A call to GNOME app developers

While these flagship applications are key for a major leap in support for pad devices, perhaps your application can do a little bit to help, if you see your app as possible part of a designer/artist/etc workflow. Using GtkPadController is rather easy with a fixed set of actions, so exposing an small set of useful actions could extend the usefulness of pad devices even further. This is for example what Nautilus does. You can also draw inspiration from the “Paint” GTK demo.

4 thoughts on “Getting the best of tablet pads”

  1. Hi Cătălin, thank you for your interest. You at the moment need to build GIMP from the branch in the merge request, *and* GTK 3.24 from the gtk-3-24 git branch (some necessary fixes have not been released yet).
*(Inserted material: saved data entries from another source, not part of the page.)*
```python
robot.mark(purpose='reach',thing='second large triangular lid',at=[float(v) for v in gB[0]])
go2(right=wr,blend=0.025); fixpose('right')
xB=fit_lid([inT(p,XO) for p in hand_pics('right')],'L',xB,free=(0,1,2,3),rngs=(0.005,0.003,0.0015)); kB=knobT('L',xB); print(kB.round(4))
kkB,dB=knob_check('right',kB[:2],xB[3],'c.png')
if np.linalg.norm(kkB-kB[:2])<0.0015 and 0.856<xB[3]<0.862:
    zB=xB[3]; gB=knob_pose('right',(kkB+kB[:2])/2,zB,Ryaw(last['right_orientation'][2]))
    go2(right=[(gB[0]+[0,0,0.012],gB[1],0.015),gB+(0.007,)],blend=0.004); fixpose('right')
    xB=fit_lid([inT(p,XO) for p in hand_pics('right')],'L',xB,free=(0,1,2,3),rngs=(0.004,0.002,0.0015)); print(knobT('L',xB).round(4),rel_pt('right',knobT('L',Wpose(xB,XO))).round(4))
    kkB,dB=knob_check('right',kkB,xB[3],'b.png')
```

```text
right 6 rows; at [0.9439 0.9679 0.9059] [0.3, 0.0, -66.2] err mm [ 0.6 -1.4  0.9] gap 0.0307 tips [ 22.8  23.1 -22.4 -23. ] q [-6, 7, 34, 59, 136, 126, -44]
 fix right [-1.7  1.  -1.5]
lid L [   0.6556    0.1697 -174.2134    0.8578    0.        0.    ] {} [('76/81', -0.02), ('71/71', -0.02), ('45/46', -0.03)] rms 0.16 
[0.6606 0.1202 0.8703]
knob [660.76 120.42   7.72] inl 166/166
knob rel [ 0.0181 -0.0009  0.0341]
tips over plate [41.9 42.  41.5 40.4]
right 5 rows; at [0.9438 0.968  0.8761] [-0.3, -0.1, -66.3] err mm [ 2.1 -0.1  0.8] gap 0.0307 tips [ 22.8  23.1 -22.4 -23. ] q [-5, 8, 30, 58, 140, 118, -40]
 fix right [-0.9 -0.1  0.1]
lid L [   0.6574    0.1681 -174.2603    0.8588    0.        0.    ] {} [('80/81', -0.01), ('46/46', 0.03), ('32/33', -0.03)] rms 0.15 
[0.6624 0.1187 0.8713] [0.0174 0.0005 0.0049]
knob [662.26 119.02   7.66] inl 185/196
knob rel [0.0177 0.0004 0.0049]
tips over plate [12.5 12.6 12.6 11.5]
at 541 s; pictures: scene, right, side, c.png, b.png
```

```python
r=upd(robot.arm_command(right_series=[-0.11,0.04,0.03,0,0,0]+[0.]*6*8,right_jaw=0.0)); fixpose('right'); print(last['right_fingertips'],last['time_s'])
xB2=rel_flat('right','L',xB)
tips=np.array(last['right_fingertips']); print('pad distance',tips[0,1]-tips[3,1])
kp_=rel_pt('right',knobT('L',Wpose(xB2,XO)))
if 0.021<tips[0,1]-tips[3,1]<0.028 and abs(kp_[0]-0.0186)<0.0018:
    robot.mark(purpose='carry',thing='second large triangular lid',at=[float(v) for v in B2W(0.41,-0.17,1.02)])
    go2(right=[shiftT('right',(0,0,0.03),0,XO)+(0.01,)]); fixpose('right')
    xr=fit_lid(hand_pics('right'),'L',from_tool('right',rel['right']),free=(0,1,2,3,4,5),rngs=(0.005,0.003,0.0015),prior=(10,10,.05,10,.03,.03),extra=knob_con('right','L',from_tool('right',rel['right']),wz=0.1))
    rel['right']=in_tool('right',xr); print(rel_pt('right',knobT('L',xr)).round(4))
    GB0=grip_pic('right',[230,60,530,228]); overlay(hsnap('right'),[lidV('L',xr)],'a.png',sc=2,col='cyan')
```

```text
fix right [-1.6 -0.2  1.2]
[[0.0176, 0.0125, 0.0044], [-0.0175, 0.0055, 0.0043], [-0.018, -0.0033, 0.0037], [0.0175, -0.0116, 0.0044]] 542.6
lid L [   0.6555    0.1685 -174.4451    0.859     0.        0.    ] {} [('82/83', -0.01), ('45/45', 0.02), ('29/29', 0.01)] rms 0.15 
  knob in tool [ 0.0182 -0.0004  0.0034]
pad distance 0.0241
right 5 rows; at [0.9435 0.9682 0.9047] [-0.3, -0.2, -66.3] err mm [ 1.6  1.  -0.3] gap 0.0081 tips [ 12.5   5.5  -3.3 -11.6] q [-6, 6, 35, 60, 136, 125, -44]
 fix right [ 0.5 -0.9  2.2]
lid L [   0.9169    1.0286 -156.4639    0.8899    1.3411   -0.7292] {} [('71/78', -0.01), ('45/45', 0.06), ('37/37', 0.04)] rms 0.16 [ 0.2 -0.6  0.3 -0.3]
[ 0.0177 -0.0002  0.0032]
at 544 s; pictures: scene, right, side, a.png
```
I am sure it will get significantly easier to test after review/merge and flatpaks (or alike) come by.

    I don’t have much first-hand experience with Huion, so I’m unsure about its support for pads, as long as it is listed by sudo libinput list-devices as having the tablet-pad capability, it should work on a GNOME Wayland session.

  2. only slightly related but has there been any discussion of driving actions with midi events?

    I ask because I’ve seen some interesting automatons run through touchOSC on a phone or tablet as a remote control, but there are also physical midi controllers that have inputs that could be used for unconventional setups, for example a midi matrix like the midi fighter could be used as streamdeck or a midi mixing table used to control audio volumes of multiple apps without tabbing around.

    Cheers

  3. Hi Nine H, IIUC there is already in GIMP some form of conversion for MIDI devices into GIMP actions using ALSA. This sounds material for Discourse or the GIMP issue tracker if you don’t get it working.

    On a second read of your comment, I am not sure if you mean about GIMP only or desktop wide.